The research methodology semantic wiki considered here sought to provide a platform addressing the “lack of shared language describing important foundational concepts of research methodology” [5, p. 230] using the affordances provided by the Semantic Web. The Semantic Web can be seen as a smart learning environment, and although it is not yet recognised by the NMC Horizon Report [30, p. 36] as one of the enabling technologies that will transform what can be expected of online tools, it has a place in the provision of learning content in online teaching environments. The research contributes to the organising of digital strategies in higher education that “transcend conventional ideas to create something that feels new, meaningful, and 21st-century” [30], which does not, however, mean that success is guaranteed.

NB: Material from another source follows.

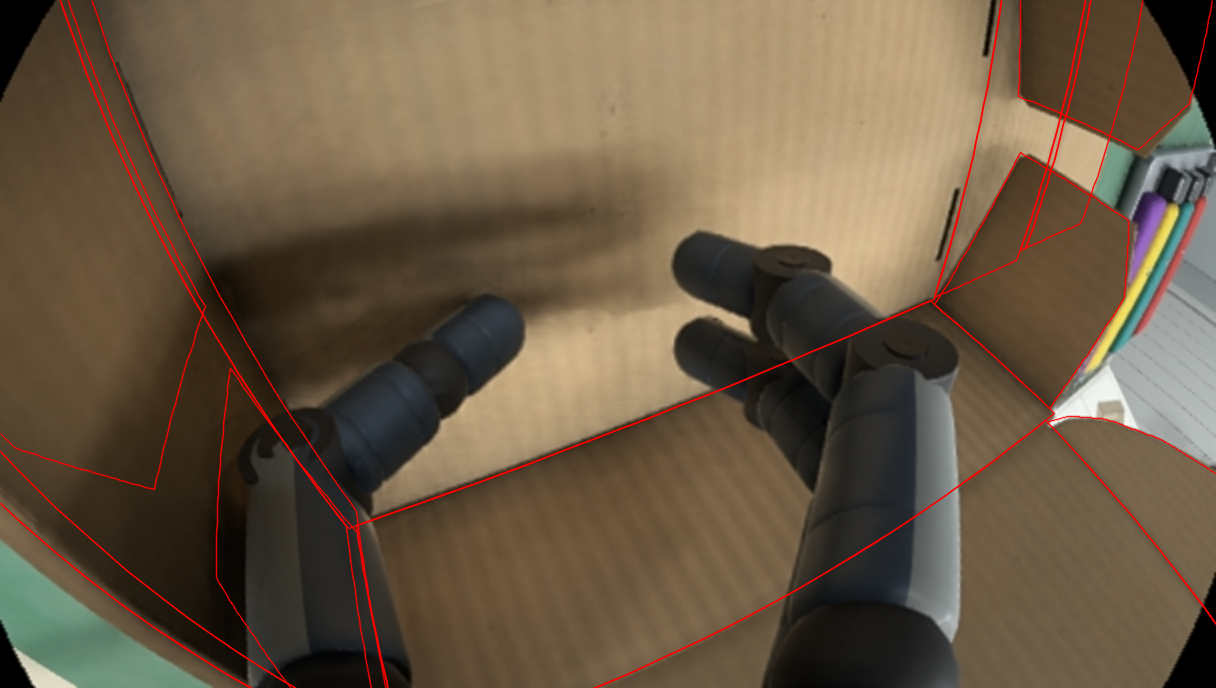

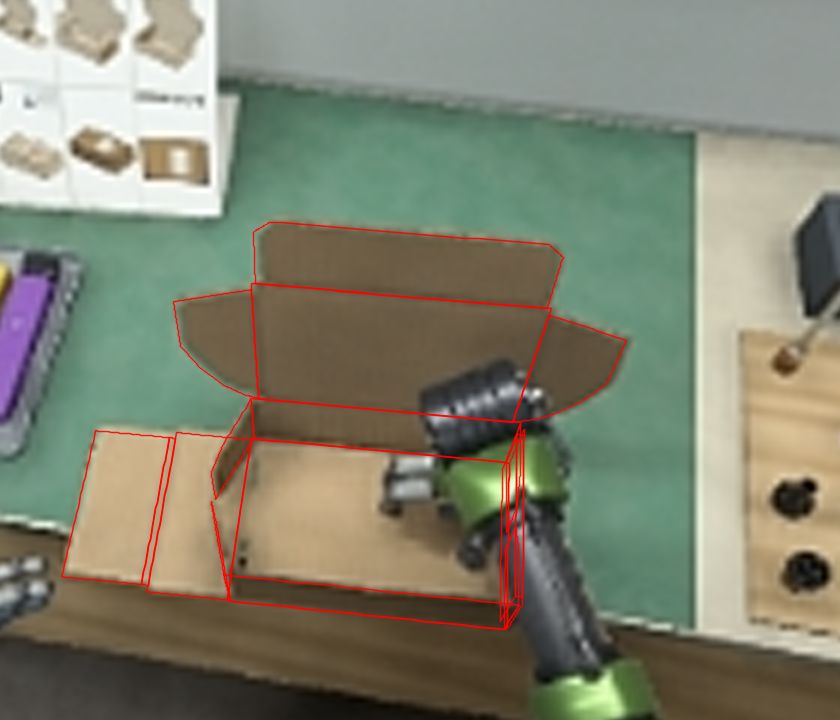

The contribution of this work, then, is an implemented and evaluated conceptual model, expressed in a semantic wiki, that can provide a basis for new ideas for online learning of the structure of research methodologies.

There are several ways in which this research can be extended, such as broadening the scope of the initial conceptual model to include a model for research question types, alternative ways of categorising research designs, and broadening of the scope to disciplines beyond computing.